They fired the gun for the off on Monday in Brussels on a process that is at least as complex and divisive as Brexit, and one that will preoccupy and torment those diplomats and officials who are not Brexiteering for at least as long.
A process akin to herding cats, ultimately to fashion unanimity out of profoundly different interests.
It’s the negotiations for the next “Multiannual Financial Framework”, or MFF, as the EU’s seven-year budget is known here.
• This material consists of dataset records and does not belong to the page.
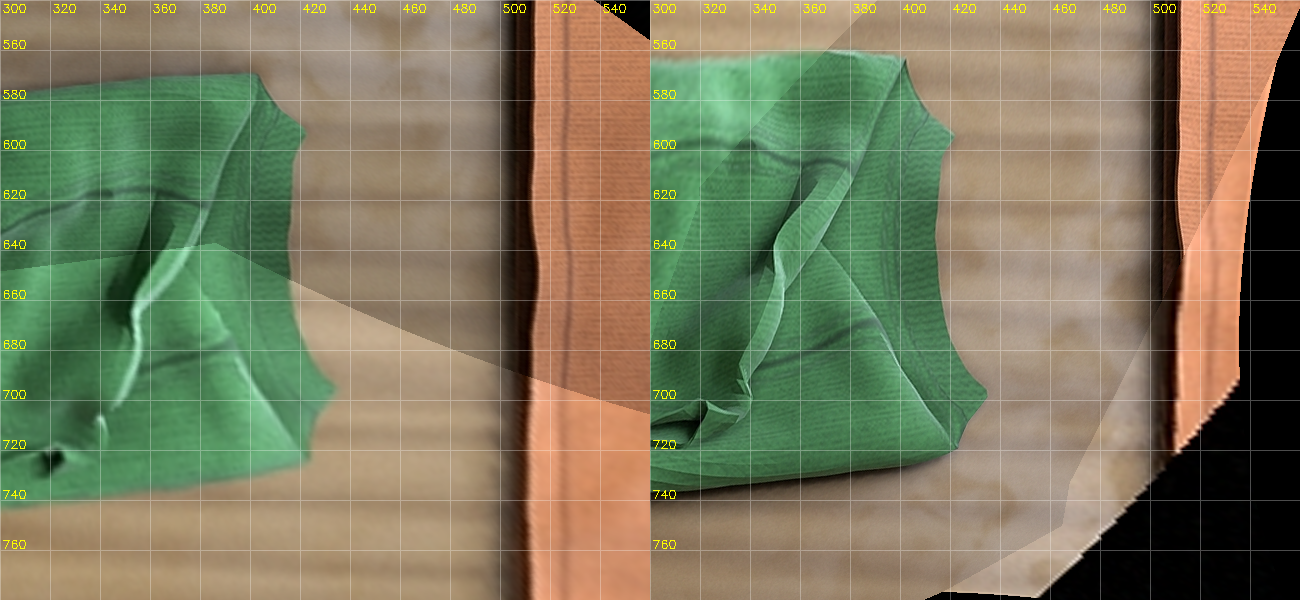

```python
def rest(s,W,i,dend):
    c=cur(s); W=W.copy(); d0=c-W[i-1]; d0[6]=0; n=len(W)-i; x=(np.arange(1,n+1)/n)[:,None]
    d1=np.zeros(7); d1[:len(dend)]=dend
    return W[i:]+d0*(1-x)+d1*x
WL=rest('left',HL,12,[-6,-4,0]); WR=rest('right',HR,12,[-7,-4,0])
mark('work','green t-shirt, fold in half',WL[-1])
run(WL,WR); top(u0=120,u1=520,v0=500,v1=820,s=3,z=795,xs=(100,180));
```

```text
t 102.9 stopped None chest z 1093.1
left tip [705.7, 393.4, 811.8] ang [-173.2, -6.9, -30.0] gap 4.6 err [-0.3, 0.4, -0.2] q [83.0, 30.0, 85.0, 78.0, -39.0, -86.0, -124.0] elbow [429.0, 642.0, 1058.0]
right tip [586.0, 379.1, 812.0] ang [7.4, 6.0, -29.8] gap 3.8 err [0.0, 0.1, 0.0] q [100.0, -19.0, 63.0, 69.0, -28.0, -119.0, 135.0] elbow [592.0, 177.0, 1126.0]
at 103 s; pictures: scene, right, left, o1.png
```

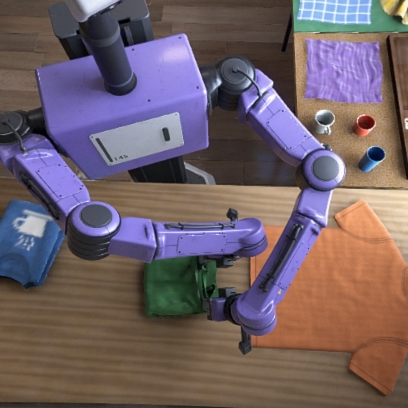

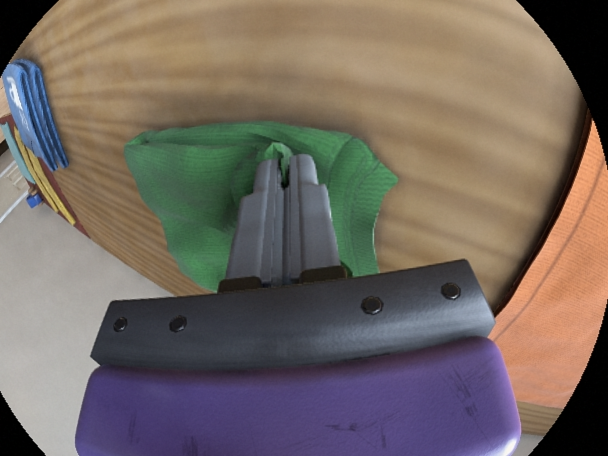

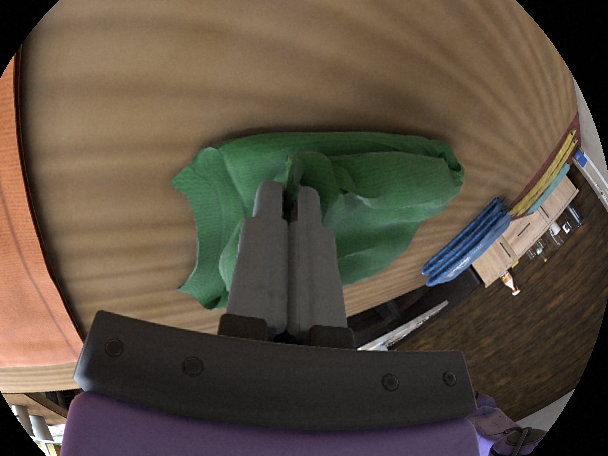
How to raise and spend the €1 trillion-plus that the union will go through between 2021 and 2027. And all without the gaping €12 billion-€13 billion a year hole that the UK’s departure will leave.
The commission this week sponsored a high-level conference of ministers, commissioners, officials of various kinds and of various institutions, academics and think-tankers, and of course MEPs – the budget authority – to set the ball rolling.
Commision president Jean-Claude Juncker opened the discussion with a warm tribute to Peter Sutherland and, manifesting not a small amount of the latter's can-do optimism and ambition, he suggested that their task could be straightforward if only they scrapped their usual modus operandi .
They must not start, as they had always done in the past, by considering the net cost to each member state of the EU budget and how it could be reduced, but instead on what they agree needs to be done.
The list of new tasks for the next budget, many of them funded to date by levies or by creatively stretching and reallocating current budgets to the point of breaking them, is lengthy and costly: collectively managing the migration challenge to our southern borders, facing up to climate change, internal and external security in the age of terrorism, defence, employment and training for the young, investment in SMEs, the digital challenge and so on.
And then there is the idea of a budget for the euro zone, as much a macroeconomic stabiliser as a spending programme.
Not to mention the old reliables such as Cap, cohesion funding, Erasmus and the Horizon science and innovation programme. None of them expendable or even, it would seem, politically touchable. A circle that will not square.
You have to laugh
Mario Monti, a former Italian commissioner tasked with coming up with new means of generating revenue streams – "own resources", in the EU parlance – chuckled as he recalled the frustrations of the last prolonged budget round in 2013.
They never discussed what they wanted to spend it on, he insisted, “only net balances mattered”. They were the only politically acceptable measure of national success. There were only net contributors and net beneficiaries in the room.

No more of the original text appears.